Kekeliruan memahami makna jihad baik oleh kelompok jihadis muslim maupun kelompok non muslim, ungkapan terorisme kerap memunculkan imaginasi liar tentang korelasi antara Islam dan terorisme bahwa pelakunya adalah ekstrimis dan jihadis-muslim. Benarkan Islam menanamkan benih-benih “terorisme” melalui idiom jihad yang banyak tersurat dalam Al-Qurán? Apakah Islam membenarkan tindakan teror atas nama jihad melawan berbedaan agama dan keyakinan?
Ajakan “berjihad“ oleh kelompok tetentu (segelintir umat Islam) dengan aksentuase yang lebih ekstrim untuk melawan suatu kelompok karena perbedaan teologis dan ideologis, disadari atau tidak telah memberikan pemahaman bagi kelompok lain pula bahwa ajakan jihad dalam Islam adalah ajakan terorisme itu sendiri.
Stigmatisasi Islam dan umatnya sebagai pelaku teror dalam setiap aksi terorisme, juga telah melahirkan aksi hinaan dan pelecehan sarkastik terhadap Islam dan nabi Muhammad oleh kelompok tertentu yang mengatasnamakan kebebasan berekspresi misalnya ; pemuatan karikatur-satire- oleh Harian Jyllands-Posten di Denmark, Tabloid Charlie Hebdo di Perancis dan pemutaran film “Innocence of muslims” yang dibuat di Amerika Serikat.
Dengan dalih kebebasan berekspresi, mereka mengorbankan tanggung jawab moral dan kemanusiaan sehingga banyak umat Islam yang menjadi korban, tidak saja korban psikologis, tetapi juga fisik. Bahkan, lebih dari itu mereka kehilangan hak-haknya saat berada di belahan negeri lain, diintrogasi secara berlebihan dalam proses imigrasi, diintimidasi, dll.

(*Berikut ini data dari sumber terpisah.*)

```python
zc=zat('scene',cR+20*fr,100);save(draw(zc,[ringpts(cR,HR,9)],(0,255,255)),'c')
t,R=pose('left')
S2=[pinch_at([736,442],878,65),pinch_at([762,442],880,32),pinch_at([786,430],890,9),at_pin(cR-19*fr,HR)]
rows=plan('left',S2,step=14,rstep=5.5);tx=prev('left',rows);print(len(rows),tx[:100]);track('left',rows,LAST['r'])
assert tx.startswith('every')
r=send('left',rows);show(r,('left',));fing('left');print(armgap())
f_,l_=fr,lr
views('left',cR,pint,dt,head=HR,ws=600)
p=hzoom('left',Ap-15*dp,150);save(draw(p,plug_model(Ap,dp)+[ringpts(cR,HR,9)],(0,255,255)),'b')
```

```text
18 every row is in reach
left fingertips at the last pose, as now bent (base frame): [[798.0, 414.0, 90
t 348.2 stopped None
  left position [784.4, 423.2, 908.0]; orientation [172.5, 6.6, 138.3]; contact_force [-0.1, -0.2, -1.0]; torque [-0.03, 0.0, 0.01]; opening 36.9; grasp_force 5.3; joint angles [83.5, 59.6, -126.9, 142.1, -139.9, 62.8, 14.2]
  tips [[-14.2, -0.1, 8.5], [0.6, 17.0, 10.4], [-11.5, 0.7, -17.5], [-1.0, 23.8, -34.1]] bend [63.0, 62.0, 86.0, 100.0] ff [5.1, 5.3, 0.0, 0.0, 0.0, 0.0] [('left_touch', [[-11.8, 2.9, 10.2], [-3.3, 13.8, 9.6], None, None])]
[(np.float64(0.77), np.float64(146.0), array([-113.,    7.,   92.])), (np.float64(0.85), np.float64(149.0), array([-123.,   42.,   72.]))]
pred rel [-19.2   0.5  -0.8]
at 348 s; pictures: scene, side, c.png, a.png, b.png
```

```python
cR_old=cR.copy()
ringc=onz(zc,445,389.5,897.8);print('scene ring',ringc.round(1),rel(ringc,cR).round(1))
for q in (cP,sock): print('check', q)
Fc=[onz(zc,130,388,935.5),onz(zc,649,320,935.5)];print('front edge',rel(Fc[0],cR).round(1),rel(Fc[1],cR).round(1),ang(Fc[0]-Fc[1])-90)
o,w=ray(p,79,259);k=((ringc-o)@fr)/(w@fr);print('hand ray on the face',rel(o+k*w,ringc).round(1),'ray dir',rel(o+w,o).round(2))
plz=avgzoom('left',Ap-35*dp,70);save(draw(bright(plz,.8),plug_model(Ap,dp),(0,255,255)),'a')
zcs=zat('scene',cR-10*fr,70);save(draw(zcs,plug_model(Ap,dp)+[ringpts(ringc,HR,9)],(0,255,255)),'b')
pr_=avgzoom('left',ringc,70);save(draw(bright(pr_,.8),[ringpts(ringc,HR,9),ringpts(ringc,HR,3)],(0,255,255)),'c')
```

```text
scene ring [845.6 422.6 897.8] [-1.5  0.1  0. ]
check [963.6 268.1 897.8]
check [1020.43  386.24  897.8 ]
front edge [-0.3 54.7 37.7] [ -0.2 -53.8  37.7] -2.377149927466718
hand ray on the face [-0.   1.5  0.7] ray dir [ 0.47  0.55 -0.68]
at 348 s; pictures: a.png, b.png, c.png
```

Mereka telah menanamkan stigma bahwa terorisme adalah penjelamaan dari pemahaman jihad yang banyak tertuang dalam Al-Qurán dan Hadis Nabi. Setiap ada ledakam bom atau peristiwa serangan bersenjata, umat Islam langsung menjadi target tuduhan karena Islam mengajarkan jihad kepada umatnya, sehinga kata jihad menjadi momok yang menakutkan. Padahal, kata jihad dalam Al-Qurán memiliki banyak dimensi makna dan spenktrum nuansa yang berbeda.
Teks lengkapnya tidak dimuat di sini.